「株式会社東京証券取引所の決算短信・四半期決算短信の記載事項の見直しについて」(日本公認会計士協会)
2017-03-01
日本公認会計士協会は、会員宛てに、「株式会社東京証券取引所の決算短信・四半期決算短信の記載事項の見直しについて(決算短信・四半期決算短信に監査及び四半期レビューが不要であることの明確化)」を公表しました(2017年2月22日付)。
東証の決算短信見直しの内容を会員向けに紹介したうえで、以下のような要請を行っています。
「会員各位におかれましては、決算短信等については、監査等の対象外であることから会社の責任において速報値として早期に開示を行うよう促し、監査人として、会社法監査及び金融商品取引法監査について、より高品質な監査を実施するために十分な監査期間を確保した上で実施いただくようお願いします。 」
ところで、今回の文書によると協会は東証の「パブリックコメント募集に対して、作成要領等の改正により監査が不要であることを明確にすること等を意見として提出」したそうです。実際に協会のコメントをみてみると「決算短信には、明確に「監査は不要である旨」の記載を行うように変更すべきと考える」とあります。

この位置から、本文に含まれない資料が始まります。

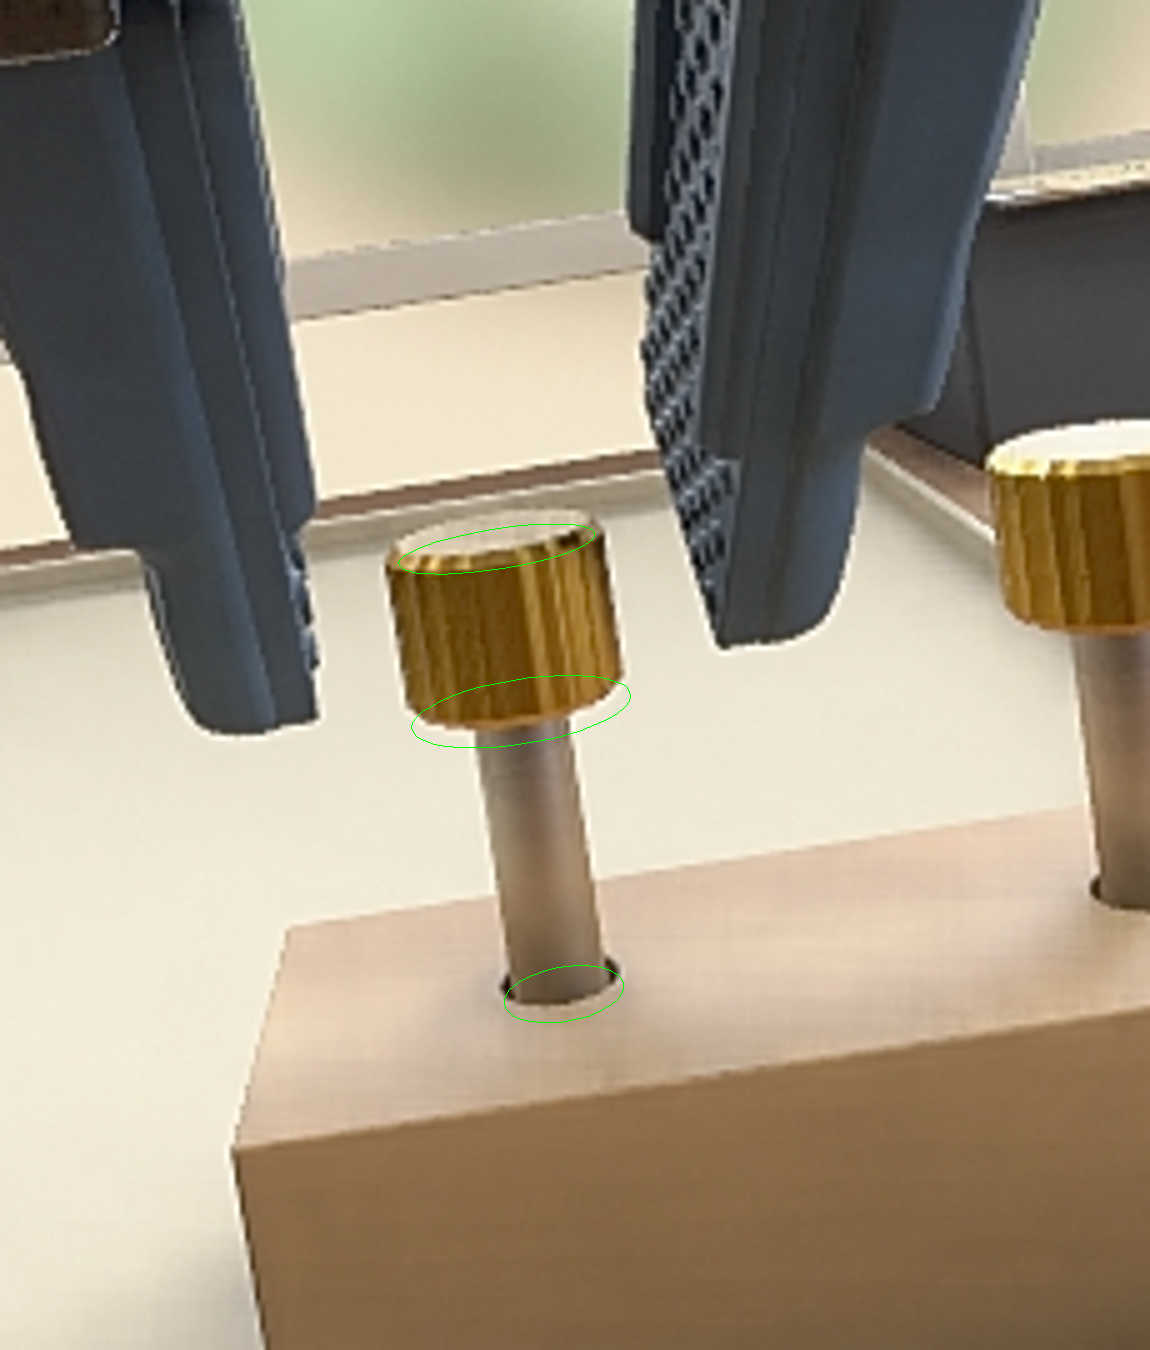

会計士に対して、決算短信は規則上監査不要だから、会社法監査・金商法監査は決算短信の期限にこだわらず十分な時間を取って監査するように呼びかけるというのはわかりますが、投資家が利用する決算短信そのものに「監査不要」ということを明示するよう求めるというのは、どういうことなのでしょうか。
決算短信も財務情報であり、監査不要ではなく、本来は監査が必要なはずです。それがたまたまルール上監査対象外となっているだけなのですから、むしろ、監査済みの財務情報より信頼性が劣るということを、決算短信に明記して、利用者に注意喚起することを求めるべきでしょう。
会計監査の必要性を社会に訴えるべき会計士協会が、「監査不要」を強調するのは、誤解を招きます。